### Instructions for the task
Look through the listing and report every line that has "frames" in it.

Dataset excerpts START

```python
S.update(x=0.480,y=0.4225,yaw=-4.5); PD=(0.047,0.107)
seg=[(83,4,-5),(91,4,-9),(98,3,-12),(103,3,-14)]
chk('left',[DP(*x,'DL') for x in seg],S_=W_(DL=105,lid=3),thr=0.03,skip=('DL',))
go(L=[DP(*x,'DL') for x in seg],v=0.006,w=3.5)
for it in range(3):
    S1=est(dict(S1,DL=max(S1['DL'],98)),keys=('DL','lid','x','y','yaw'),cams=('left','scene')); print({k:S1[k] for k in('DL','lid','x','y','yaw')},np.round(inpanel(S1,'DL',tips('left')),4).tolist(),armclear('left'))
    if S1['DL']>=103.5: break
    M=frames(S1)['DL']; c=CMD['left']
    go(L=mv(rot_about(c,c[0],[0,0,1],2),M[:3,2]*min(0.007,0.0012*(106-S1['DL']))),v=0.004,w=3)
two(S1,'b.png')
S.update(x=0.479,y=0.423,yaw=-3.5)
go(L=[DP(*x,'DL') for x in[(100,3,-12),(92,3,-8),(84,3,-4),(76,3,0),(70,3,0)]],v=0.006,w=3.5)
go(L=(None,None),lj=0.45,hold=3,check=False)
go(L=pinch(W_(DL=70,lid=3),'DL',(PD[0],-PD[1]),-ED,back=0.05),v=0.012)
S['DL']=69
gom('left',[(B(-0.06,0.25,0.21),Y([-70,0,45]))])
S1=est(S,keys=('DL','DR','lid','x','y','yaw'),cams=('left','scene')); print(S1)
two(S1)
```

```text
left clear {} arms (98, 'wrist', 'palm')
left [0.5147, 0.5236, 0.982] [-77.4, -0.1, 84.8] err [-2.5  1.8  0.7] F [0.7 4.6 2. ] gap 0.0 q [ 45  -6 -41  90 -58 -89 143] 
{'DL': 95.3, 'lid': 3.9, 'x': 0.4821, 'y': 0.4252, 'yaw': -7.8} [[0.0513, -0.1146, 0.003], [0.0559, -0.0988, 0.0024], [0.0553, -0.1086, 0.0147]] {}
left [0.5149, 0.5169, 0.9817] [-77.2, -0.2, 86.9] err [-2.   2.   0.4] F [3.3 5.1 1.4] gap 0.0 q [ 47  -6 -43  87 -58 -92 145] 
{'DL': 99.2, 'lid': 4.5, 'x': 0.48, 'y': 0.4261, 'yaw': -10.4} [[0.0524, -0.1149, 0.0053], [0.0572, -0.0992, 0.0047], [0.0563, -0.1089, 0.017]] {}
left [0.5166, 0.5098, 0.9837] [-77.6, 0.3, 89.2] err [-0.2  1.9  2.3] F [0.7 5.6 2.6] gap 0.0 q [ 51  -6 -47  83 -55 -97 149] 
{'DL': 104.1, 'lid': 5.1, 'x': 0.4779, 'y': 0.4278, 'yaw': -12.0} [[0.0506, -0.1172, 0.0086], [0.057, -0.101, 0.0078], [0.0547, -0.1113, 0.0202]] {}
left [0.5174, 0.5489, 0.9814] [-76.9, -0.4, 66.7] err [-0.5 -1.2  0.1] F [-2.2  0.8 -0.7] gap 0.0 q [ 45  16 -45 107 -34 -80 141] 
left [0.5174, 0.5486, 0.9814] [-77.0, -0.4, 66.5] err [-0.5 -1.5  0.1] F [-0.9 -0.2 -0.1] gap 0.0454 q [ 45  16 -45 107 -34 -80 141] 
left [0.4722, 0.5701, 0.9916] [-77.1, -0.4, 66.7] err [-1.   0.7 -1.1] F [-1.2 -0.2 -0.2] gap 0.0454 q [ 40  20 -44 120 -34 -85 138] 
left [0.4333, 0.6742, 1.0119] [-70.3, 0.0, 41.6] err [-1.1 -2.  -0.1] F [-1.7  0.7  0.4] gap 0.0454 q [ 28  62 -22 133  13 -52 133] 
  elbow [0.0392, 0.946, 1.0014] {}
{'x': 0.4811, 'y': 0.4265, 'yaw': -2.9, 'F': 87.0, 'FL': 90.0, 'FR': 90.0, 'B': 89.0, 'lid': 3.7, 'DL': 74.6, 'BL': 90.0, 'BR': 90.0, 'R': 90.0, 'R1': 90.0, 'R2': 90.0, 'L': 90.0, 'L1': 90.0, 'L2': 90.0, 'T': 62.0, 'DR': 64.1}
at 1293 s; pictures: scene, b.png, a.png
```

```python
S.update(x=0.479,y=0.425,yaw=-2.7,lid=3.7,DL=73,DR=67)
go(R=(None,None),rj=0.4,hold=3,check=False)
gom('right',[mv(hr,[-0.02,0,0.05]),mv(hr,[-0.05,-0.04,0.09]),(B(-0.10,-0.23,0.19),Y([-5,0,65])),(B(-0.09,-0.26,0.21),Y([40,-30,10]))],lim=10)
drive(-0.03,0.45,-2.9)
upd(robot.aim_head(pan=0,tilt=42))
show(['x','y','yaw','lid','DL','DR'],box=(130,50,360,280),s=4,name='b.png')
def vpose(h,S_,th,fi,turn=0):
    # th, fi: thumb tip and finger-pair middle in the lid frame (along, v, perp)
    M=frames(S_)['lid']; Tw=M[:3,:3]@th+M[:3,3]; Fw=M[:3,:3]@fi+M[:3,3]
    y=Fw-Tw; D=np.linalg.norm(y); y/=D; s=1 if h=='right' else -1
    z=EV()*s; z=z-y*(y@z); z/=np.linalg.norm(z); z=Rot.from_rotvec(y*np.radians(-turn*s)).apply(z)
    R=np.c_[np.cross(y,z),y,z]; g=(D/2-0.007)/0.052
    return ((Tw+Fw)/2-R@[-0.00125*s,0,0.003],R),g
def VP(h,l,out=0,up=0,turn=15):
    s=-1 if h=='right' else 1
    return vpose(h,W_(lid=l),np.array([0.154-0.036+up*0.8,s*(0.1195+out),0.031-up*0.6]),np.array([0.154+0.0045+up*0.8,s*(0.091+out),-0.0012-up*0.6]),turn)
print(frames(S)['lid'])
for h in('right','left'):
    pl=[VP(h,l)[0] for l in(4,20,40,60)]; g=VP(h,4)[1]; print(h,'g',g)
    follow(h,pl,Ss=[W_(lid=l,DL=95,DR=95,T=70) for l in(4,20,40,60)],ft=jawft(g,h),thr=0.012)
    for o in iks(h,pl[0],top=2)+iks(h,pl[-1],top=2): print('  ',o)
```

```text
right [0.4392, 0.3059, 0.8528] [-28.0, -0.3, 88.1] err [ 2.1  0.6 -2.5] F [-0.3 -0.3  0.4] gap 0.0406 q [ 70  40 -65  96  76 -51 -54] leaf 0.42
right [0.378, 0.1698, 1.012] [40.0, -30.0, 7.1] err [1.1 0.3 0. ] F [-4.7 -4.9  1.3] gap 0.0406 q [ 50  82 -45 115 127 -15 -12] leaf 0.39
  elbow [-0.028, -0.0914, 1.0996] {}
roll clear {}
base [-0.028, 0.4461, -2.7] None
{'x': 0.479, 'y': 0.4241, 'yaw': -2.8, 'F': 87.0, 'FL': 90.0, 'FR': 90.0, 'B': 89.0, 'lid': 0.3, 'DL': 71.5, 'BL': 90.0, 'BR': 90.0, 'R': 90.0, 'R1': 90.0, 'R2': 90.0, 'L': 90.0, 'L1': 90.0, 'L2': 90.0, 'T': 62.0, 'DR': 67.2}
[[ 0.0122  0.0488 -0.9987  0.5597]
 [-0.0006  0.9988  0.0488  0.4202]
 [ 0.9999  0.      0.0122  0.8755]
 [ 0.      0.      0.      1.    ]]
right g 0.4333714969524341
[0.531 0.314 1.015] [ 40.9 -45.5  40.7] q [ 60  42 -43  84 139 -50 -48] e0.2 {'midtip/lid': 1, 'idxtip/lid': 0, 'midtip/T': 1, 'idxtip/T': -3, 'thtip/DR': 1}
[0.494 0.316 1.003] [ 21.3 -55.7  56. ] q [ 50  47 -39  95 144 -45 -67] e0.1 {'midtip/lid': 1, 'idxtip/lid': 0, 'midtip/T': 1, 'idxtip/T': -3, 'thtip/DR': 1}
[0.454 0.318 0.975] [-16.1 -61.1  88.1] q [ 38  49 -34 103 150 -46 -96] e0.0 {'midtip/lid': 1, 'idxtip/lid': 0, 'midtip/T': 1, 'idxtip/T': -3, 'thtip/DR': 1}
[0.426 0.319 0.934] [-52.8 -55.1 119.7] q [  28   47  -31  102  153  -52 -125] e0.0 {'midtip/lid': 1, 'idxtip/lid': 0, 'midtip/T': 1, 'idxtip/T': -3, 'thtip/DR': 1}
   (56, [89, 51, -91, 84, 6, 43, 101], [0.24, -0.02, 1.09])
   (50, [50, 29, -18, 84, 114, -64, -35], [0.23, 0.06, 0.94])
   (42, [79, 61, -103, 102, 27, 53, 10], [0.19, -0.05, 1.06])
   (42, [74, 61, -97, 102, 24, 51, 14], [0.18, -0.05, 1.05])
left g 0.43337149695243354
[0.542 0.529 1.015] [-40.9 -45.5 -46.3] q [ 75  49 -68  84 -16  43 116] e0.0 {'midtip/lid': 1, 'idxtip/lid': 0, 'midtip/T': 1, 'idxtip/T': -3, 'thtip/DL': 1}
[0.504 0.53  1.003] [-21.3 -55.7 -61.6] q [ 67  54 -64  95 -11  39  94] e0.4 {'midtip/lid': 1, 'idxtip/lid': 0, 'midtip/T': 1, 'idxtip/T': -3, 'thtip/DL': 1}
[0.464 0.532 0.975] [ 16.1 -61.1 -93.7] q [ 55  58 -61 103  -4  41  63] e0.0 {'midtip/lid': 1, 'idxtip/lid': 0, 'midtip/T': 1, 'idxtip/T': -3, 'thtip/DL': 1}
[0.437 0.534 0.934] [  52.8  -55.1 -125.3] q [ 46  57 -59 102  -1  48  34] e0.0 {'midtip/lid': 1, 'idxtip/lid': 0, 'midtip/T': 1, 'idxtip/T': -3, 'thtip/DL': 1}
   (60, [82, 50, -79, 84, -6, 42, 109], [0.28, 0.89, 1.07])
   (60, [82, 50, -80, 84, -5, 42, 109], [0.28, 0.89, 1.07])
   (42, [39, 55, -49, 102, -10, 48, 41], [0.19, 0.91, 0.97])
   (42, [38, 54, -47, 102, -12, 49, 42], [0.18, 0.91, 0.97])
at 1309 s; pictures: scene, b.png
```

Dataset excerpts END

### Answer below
    M=frames(S1)['DL']; c=CMD['left']
    M=frames(S_)['lid']; Tw=M[:3,:3]@th+M[:3,3]; Fw=M[:3,:3]@fi+M[:3,3]
print(frames(S)['lid'])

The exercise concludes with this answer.